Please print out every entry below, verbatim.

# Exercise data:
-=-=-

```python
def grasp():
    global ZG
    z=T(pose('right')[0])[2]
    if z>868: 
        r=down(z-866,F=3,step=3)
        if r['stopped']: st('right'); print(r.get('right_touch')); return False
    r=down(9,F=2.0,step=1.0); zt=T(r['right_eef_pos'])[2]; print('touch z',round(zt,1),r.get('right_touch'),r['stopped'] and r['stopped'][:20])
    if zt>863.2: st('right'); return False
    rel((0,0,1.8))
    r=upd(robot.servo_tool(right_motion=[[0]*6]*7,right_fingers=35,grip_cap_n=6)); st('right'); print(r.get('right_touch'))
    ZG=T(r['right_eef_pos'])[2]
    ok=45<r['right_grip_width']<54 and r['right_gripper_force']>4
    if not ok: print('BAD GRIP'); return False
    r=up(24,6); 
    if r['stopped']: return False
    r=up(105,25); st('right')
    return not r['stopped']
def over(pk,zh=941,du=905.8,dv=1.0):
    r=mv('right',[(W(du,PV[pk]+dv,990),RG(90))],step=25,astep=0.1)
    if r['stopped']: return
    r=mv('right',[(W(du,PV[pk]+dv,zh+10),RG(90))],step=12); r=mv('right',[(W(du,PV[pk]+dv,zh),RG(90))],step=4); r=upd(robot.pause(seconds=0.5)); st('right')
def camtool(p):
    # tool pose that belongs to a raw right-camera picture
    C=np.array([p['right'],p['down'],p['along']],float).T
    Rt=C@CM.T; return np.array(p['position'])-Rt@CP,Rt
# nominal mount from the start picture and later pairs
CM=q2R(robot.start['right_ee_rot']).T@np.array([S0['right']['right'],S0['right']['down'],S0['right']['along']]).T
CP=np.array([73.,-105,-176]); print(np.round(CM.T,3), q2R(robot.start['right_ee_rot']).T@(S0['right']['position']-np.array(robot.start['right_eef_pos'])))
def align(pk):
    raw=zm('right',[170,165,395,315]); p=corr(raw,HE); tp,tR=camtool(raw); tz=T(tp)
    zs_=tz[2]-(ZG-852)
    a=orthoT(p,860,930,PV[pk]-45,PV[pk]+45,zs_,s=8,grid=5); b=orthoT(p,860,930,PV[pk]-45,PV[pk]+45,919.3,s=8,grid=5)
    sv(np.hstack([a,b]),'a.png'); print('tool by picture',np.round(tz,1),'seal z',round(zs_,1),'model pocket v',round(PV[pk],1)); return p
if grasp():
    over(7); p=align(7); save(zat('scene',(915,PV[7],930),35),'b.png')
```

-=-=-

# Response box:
```python
def grasp():
    global ZG
    z=T(pose('right')[0])[2]
    if z>868: 
        r=down(z-866,F=3,step=3)
        if r['stopped']: st('right'); print(r.get('right_touch')); return False
    r=down(9,F=2.0,step=1.0); zt=T(r['right_eef_pos'])[2]; print('touch z',round(zt,1),r.get('right_touch'),r['stopped'] and r['stopped'][:20])
    if zt>863.2: st('right'); return False
    rel((0,0,1.8))
    r=upd(robot.servo_tool(right_motion=[[0]*6]*7,right_fingers=35,grip_cap_n=6)); st('right'); print(r.get('right_touch'))
    ZG=T(r['right_eef_pos'])[2]
    ok=45<r['right_grip_width']<54 and r['right_gripper_force']>4
    if not ok: print('BAD GRIP'); return False
    r=up(24,6); 
    if r['stopped']: return False
    r=up(105,25); st('right')
    return not r['stopped']
def over(pk,zh=941,du=905.8,dv=1.0):
    r=mv('right',[(W(du,PV[pk]+dv,990),RG(90))],step=25,astep=0.1)
    if r['stopped']: return
    r=mv('right',[(W(du,PV[pk]+dv,zh+10),RG(90))],step=12); r=mv('right',[(W(du,PV[pk]+dv,zh),RG(90))],step=4); r=upd(robot.pause(seconds=0.5)); st('right')
def camtool(p):
    # tool pose that belongs to a raw right-camera picture
    C=np.array([p['right'],p['down'],p['along']],float).T
    Rt=C@CM.T; return np.array(p['position'])-Rt@CP,Rt
# nominal mount from the start picture and later pairs
CM=q2R(robot.start['right_ee_rot']).T@np.array([S0['right']['right'],S0['right']['down'],S0['right']['along']]).T
CP=np.array([73.,-105,-176]); print(np.round(CM.T,3), q2R(robot.start['right_ee_rot']).T@(S0['right']['position']-np.array(robot.start['right_eef_pos'])))
def align(pk):
    raw=zm('right',[170,165,395,315]); p=corr(raw,HE); tp,tR=camtool(raw); tz=T(tp)
    zs_=tz[2]-(ZG-852)
    a=orthoT(p,860,930,PV[pk]-45,PV[pk]+45,zs_,s=8,grid=5); b=orthoT(p,860,930,PV[pk]-45,PV[pk]+45,919.3,s=8,grid=5)
    sv(np.hstack([a,b]),'a.png'); print('tool by picture',np.round(tz,1),'seal z',round(zs_,1),'model pocket v',round(PV[pk],1)); return p
if grasp():
    over(7); p=align(7); save(zat('scene',(915,PV[7],930),35),'b.png')
```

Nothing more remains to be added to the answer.